First Name: Tim
Department Dept of Economics
Supervisor(s): Dr. Tony Bryant , Dr. Roselyne Joyeux
Using panel cointegration methods to understand rising top income shares
Rising top income shares in developed countries have recently generated a great deal of political and economic discussion. While many theories have been proposed to explain this increase, there has been little robust econometric testing of those explanations. This paper seeks to understand top income shares using econometric modelling.
The paperís originality lies in the range of explanatory variables offered in the model, as well as the unique approach of modelling the top end of the income distribution using a panel time series dataset (allowing for cointegration econometrics).

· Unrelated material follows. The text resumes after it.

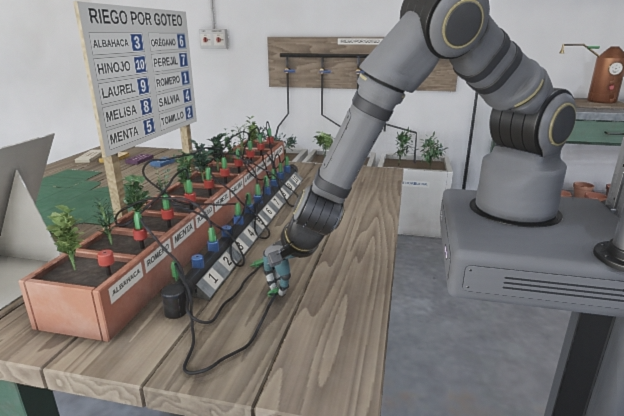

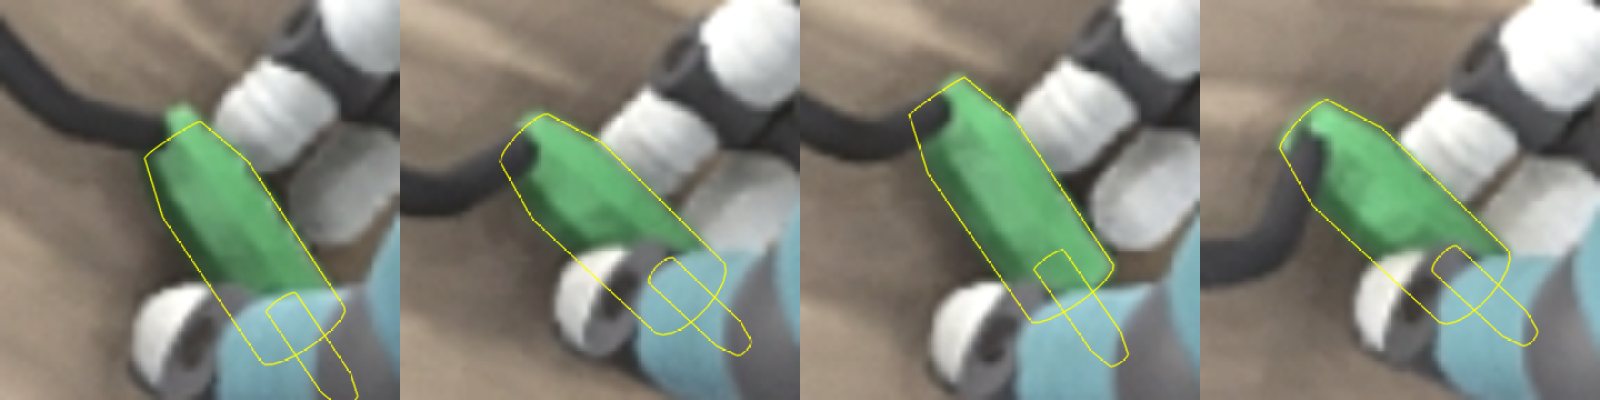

Using a variety of data sources this paper will employ panel cointegration methods, including the FMOLS and PDOLS estimators, to understand the long run relationship between the top 1% income share and a number of explanatory variables.
Our analysis finds that economic openness, the size and ideology of Government, the development of financial markets, top marginal tax rates, and the strength of unions are all important determinants of top income shares. By contrast, there is no evidence to support the notion that skill-biased technological progress has led to rising top income shares.
Practical and Social implications
These results offer a comprehensive explanation of why top income shares have been rising in a number of developed economies in the last three decades. The implications on economic and social policy extend towards potential avenues for reform in addressing/counteracting the rise, depending on the degree to which policymakers and voters believe that this rise has adverse effects on the economy and wellbeing.